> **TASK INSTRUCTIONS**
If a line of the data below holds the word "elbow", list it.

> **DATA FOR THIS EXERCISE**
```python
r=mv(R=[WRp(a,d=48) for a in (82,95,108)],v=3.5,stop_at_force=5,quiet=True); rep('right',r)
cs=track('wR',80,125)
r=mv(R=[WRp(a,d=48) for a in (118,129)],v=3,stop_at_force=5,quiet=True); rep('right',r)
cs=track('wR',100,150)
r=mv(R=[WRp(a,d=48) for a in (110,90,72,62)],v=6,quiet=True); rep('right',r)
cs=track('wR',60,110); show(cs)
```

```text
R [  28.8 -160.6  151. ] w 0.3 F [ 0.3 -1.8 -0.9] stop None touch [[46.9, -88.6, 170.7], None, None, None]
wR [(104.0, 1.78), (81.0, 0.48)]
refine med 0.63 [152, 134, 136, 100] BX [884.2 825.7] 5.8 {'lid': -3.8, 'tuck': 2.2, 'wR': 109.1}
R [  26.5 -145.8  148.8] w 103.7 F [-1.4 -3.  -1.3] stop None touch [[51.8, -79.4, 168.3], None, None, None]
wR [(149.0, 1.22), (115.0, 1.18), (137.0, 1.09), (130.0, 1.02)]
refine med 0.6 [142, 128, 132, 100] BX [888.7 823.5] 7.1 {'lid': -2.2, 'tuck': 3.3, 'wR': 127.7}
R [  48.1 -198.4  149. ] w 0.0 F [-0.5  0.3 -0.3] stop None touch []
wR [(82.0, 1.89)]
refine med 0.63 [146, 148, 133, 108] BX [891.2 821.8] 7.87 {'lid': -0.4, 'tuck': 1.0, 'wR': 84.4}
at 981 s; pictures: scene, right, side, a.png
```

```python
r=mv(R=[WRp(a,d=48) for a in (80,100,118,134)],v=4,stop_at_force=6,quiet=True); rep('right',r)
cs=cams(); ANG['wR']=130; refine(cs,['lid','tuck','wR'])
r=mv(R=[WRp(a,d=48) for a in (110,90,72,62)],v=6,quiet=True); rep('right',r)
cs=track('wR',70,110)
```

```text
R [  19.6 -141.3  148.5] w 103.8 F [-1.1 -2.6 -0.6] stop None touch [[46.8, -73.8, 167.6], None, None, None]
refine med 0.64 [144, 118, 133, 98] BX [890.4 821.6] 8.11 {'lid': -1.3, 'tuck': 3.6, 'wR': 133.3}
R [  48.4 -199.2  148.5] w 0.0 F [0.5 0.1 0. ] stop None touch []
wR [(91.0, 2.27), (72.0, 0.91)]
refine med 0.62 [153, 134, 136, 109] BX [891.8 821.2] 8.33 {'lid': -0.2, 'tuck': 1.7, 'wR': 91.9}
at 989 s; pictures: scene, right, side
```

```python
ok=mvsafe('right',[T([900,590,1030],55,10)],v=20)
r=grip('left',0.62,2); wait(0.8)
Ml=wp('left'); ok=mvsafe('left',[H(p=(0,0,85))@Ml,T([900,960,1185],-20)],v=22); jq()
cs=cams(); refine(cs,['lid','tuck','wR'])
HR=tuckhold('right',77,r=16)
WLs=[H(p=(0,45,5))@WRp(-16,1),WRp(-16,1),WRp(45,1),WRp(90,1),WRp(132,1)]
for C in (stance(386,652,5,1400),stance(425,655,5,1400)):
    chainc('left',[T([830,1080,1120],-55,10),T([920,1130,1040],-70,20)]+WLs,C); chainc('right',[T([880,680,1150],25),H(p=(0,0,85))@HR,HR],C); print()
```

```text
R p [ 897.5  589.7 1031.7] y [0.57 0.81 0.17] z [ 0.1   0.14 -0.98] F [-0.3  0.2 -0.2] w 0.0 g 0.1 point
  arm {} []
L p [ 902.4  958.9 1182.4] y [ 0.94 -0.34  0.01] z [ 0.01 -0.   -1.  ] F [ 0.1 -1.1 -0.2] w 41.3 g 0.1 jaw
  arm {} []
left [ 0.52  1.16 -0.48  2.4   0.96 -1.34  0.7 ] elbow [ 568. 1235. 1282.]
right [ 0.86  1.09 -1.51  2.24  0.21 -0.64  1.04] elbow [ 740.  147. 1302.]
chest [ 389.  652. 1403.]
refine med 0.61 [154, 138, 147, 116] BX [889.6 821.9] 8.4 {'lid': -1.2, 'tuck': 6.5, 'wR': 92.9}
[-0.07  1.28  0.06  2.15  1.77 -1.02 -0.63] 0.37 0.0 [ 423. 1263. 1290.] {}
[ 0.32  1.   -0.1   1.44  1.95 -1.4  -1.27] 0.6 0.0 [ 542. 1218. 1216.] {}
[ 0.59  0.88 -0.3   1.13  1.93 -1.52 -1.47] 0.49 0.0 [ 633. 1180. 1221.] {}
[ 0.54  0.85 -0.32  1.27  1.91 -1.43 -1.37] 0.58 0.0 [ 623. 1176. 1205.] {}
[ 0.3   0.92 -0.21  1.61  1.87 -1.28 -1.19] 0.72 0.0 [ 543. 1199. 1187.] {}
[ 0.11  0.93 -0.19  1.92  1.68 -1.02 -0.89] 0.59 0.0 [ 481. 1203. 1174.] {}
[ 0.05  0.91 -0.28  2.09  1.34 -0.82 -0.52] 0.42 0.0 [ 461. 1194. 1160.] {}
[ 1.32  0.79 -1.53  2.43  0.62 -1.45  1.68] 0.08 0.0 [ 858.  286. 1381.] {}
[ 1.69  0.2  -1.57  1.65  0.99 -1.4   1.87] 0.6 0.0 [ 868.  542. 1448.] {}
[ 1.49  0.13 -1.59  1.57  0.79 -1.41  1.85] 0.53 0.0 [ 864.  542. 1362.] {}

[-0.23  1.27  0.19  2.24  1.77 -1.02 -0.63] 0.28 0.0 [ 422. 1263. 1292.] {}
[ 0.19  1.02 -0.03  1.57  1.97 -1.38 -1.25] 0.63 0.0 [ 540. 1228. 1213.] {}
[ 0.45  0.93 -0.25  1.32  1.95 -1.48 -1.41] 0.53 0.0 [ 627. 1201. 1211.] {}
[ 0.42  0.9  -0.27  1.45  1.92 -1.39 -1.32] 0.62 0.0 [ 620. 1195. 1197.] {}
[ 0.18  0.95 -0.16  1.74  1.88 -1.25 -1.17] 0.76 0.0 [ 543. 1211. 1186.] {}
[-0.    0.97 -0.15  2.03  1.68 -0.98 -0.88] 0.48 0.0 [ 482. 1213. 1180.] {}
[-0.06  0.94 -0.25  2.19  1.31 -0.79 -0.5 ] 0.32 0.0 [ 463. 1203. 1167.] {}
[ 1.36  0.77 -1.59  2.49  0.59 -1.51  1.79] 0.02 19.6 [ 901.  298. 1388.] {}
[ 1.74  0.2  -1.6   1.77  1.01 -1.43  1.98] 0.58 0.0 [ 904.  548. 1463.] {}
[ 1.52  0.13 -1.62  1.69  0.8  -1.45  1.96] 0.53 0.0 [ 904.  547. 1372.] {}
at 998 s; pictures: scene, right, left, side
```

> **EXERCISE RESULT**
left [ 0.52  1.16 -0.48  2.4   0.96 -1.34  0.7 ] elbow [ 568. 1235. 1282.]
right [ 0.86  1.09 -1.51  2.24  0.21 -0.64  1.04] elbow [ 740.  147. 1302.]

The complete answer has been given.